• wizardbeard@lemmy.dbzer0.com
    ·
    3 months ago

    But the actions taken by the model in the virtual environments can always be described as discrete steps. Each modification to the weights done by each agent in each generation can be described as discrete steps. Even if I'm fucking up some of the terminology, basic computer architecture enforces that there are discrete steps.

    We could literally trace each command that runs on the hardware that runs these things individually if we wanted full auditability, to eat all the storage space ever made, and to drive someone insane. Have none of you AI devs ever taken an embedded programming/machine language course? Never looked into reverse engineering of compiled executables?

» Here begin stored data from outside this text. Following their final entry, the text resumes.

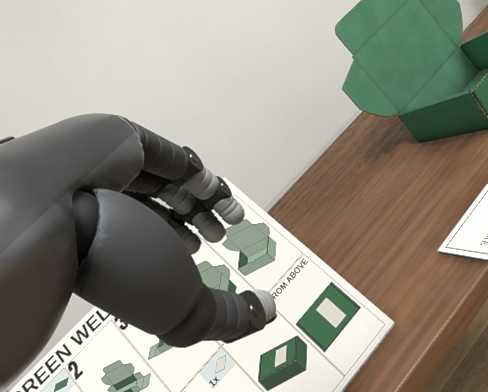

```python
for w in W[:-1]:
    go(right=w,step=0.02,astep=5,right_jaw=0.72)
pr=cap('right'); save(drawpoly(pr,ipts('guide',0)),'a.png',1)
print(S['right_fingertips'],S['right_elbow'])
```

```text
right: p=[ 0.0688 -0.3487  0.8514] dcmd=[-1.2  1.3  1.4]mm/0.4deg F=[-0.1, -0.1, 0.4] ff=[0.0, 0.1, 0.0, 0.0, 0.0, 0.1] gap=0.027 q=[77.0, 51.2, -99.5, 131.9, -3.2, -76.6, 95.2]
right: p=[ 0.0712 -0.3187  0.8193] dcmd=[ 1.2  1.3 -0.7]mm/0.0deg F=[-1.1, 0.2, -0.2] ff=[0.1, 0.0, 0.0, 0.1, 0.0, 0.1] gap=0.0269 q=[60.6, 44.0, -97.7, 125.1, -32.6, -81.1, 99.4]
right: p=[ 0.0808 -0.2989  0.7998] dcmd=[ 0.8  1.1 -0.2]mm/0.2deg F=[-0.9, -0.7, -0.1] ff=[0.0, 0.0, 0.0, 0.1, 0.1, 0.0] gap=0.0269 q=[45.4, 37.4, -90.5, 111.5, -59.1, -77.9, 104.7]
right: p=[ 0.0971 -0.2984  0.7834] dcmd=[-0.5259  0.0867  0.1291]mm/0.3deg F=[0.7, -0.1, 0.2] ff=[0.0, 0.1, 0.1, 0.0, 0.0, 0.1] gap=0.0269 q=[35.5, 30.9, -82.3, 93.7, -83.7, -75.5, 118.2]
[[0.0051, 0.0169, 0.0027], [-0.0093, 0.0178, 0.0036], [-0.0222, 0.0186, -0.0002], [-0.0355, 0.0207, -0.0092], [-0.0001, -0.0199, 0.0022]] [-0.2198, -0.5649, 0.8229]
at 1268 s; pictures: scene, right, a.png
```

    I understand that these things work by doing these steps millions upon millions of times, but there has to be a better middle ground for tracing these things than "lol i dunno, computer brute forced it". It is a mixture of laziness, and unwillingness to allow responsibility to negatively impact profits that result in so many in the field to summarize it as literally impossible.

    • 0ops@lemm.ee
      ·
      edit-2
      3 months ago

      But the actions taken by the model in the virtual environments can always be described as discrete steps.

      That's technically correct, but practically useless information. Neural networks are stochastic by design, and while Turing machines are technically deterministic, most operating systems' random number generators will try to introduce noise from the environment (current time, input devices data, temperature readings, etc). So because of that randomness, those discrete steps you'd have to walk through would require knowing intimate details of the environment that the PC was in at precisely the time it ran, which isn't stored. And even if it was or you used a deterministic psuedo-random number generator, you'd still essentially be stuck reverse engineering the world's worse spaghetti code written entirely in huge matrix multiplications, code that we already know can't possibly be optimal anyway.

      If a software needs guaranteed optimality, then a neural network (or any stochastic algorithm) is simply the wrong tool for the job. No need to shove a square peg in a round hole.

      Also I can't speak for AI devs, in fact I've only taken an applied neural networks course myself, but I can tell you that computer architecture was like a prerequisite of a prerequisite of a prerequisite of that course.